Jeanne Gilbert: Elena, yes, yes! A good option. A friend does exactly this in the fall. The harvest is stored well. Tatyana Shevchenko: You can also try coating each carrot with slaked lime. Olga Safonova: We store it in sand. Vera Gazeeva: Last year I threw it all away Galina Soboleva: Once mine also started to rot, I ground it all up and put it in the freezer, enough for a new one. Tatyana Ventskel: From year to year it starts to deteriorate from the top. First a black ring, and then rot, regardless of the storage method. Tamara Filina: Universally stored in moss. In the spring - like from the garden Natalia Pashkova: My grandmother buried carrots in the sand. It seems like everything was stored.

Fomoz (dry or brown rot)

The disease was first discovered in Denmark at the end of the 19th century, and since then it has spread among vegetable crops around the world.
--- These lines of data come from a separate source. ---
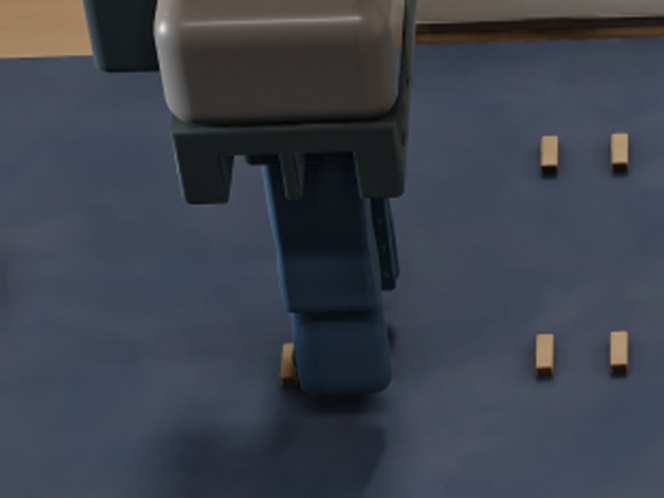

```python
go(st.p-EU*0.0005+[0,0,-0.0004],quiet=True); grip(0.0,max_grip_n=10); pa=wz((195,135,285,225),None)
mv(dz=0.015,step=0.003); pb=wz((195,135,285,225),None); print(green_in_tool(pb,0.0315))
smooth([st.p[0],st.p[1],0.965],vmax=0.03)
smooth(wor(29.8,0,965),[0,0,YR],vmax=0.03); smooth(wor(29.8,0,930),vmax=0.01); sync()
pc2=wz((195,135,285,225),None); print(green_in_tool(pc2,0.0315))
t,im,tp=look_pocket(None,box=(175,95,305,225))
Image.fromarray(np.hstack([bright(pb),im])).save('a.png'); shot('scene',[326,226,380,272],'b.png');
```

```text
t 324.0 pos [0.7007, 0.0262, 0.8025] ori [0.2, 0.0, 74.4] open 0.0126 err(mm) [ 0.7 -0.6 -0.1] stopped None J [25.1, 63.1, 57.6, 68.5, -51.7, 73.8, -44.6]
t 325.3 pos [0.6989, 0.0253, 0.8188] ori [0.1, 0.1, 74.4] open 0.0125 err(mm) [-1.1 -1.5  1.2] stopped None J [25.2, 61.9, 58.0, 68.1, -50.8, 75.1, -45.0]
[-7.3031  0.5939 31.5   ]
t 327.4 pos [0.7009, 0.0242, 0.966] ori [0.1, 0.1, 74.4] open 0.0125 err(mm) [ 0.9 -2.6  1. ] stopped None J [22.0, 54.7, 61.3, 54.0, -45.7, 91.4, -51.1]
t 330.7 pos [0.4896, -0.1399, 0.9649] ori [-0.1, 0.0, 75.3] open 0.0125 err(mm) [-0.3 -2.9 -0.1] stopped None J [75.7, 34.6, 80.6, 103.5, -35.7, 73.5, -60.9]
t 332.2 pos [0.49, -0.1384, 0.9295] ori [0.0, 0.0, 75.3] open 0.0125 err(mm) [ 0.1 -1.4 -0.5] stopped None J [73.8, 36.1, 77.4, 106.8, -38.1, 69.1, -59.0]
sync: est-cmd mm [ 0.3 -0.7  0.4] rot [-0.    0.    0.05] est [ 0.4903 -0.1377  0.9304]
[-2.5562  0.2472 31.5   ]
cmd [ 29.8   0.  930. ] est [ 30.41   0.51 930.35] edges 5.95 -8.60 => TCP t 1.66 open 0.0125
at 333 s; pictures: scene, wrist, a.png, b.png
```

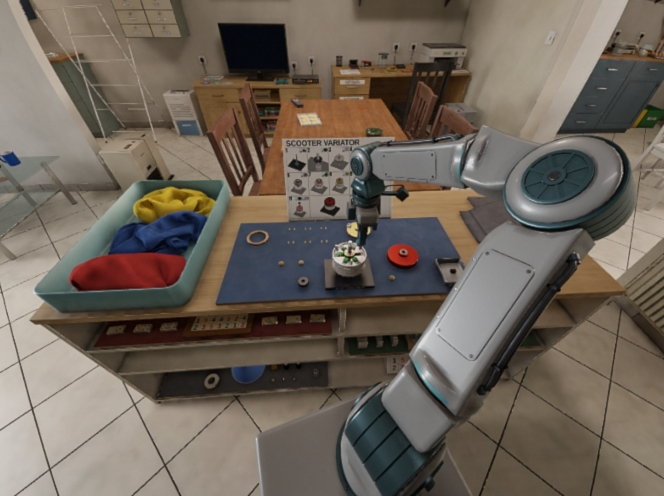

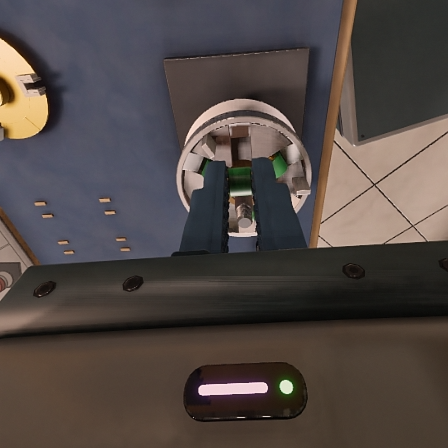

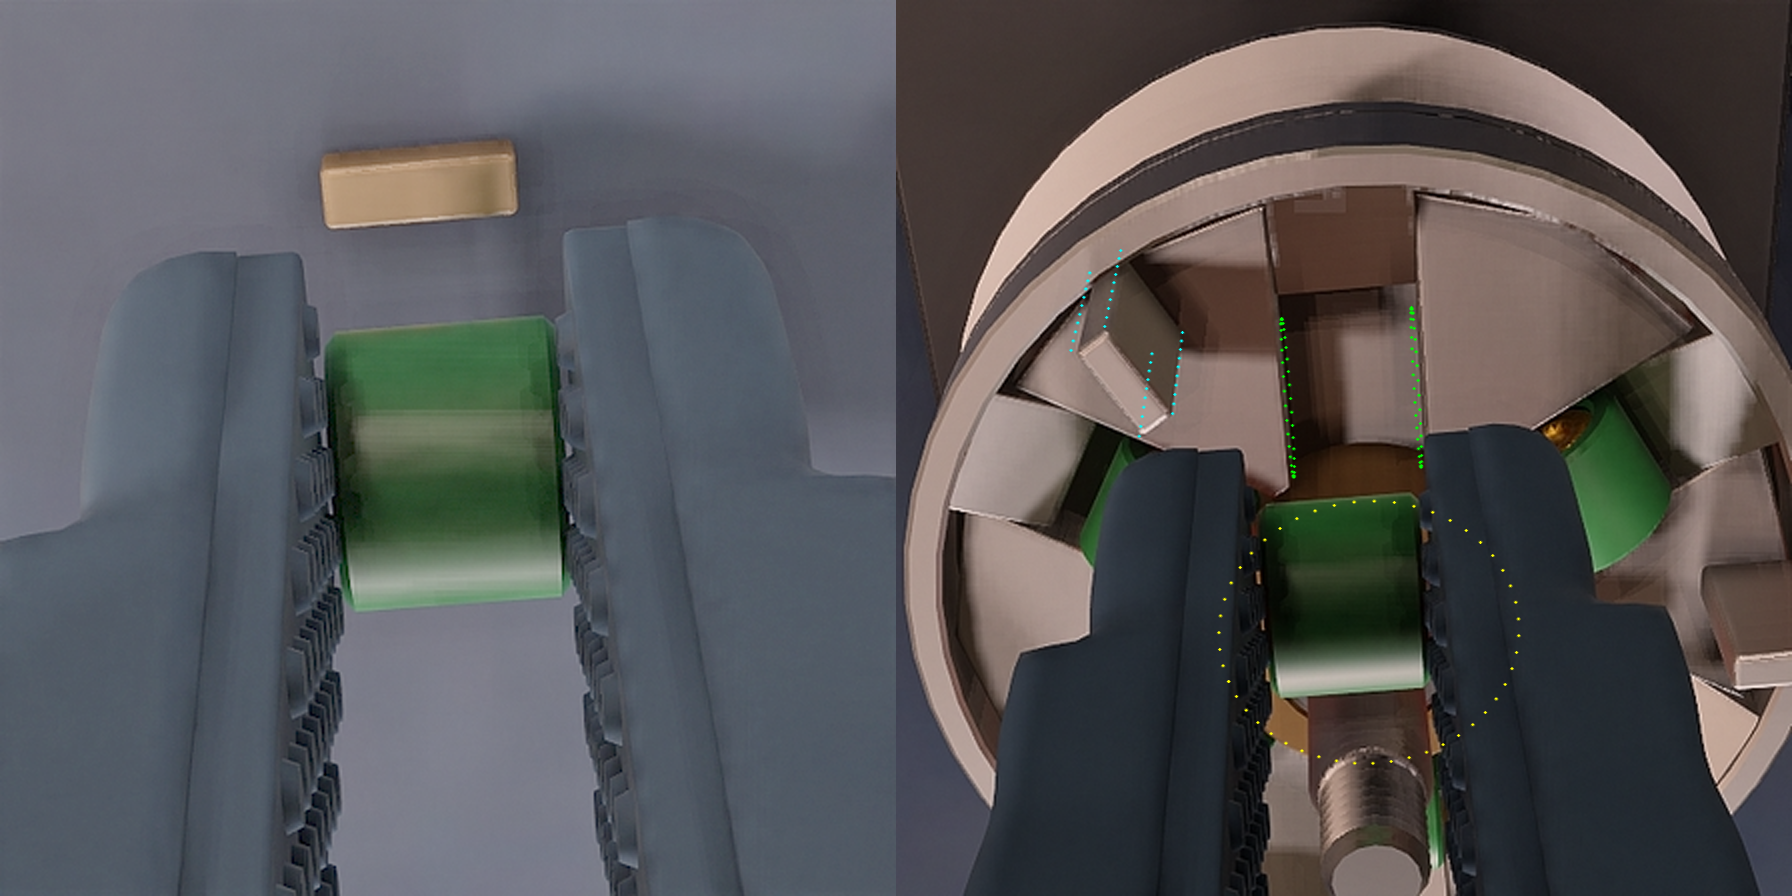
Plants of the first year of cultivation are affected by 20-70%, and seed plants - by 30-100%. The main danger of Phoma is that it affects root crops at all stages. The fungus spreads throughout the vegetable, forming spots and releasing a sticky mass, which subsequently leads to rotting of the fruit.

Symptoms : during winter storage of carrots, phomosis first appears at its tip, and then on other parts of the root crop. Against an orange background, gray, slightly depressed spots or shallow transverse dark stripes become clearly visible. In these places, the tissue is destroyed, abscesses and ulcers form, destroying the fruit to the very core. When the root is cut, the tissue becomes soft, loose, with traces of mycelium. Unlike black rot, it is dark brown or dark brown.

The disease spreads very cleverly. It can hide in apparently healthy root crops and destroy them at the stage of planting on the seeds. Or the mycelium may remain in them, which waits for the plant to grow, and then the diseased bush becomes the source of infection. The fungus is not afraid of harsh winters either - it can withstand frosts down to –25°C and live in the soil for up to 3 years.

Measures to combat Phomasis:

1. Carefully remove and transport carrots to prevent mechanical damage. Carefully inspect root crops before storing them and destroy diseased specimens. 2. Disinfect storage facilities using a 40% formaldehyde solution (1 part formaldehyde to 100 parts water) or copper sulfate (1 part vitriol to 45 parts water). Fumigate the room (at the rate of 60 g of sulfur per 1 cubic meter of room). 3. Store root vegetables at a temperature of 0-1°C and air humidity of 88-90%. These values ​​must remain constant. 4. Soak uterine roots in a 5% Fundazol suspension according to the instructions. 5. During the growing season, treat seed plants with a 1% solution of Bordeaux mixture at the rate of 0.6-0.8 l/sq.m.

The following carrot varieties are considered relatively resistant to Phoma: Dolyanka, Coral, Calgary F1, Callisto, Supernant.

Why do carrots rot during storage?

Have there been any cases of carrots being damaged during storage? Not many people know how to properly store carrots, so they make the simplest mistakes. In many cases, the entire carrot crop may be lost due to diseases that appear during storage. What diseases you can encounter and how to prevent them will be discussed below.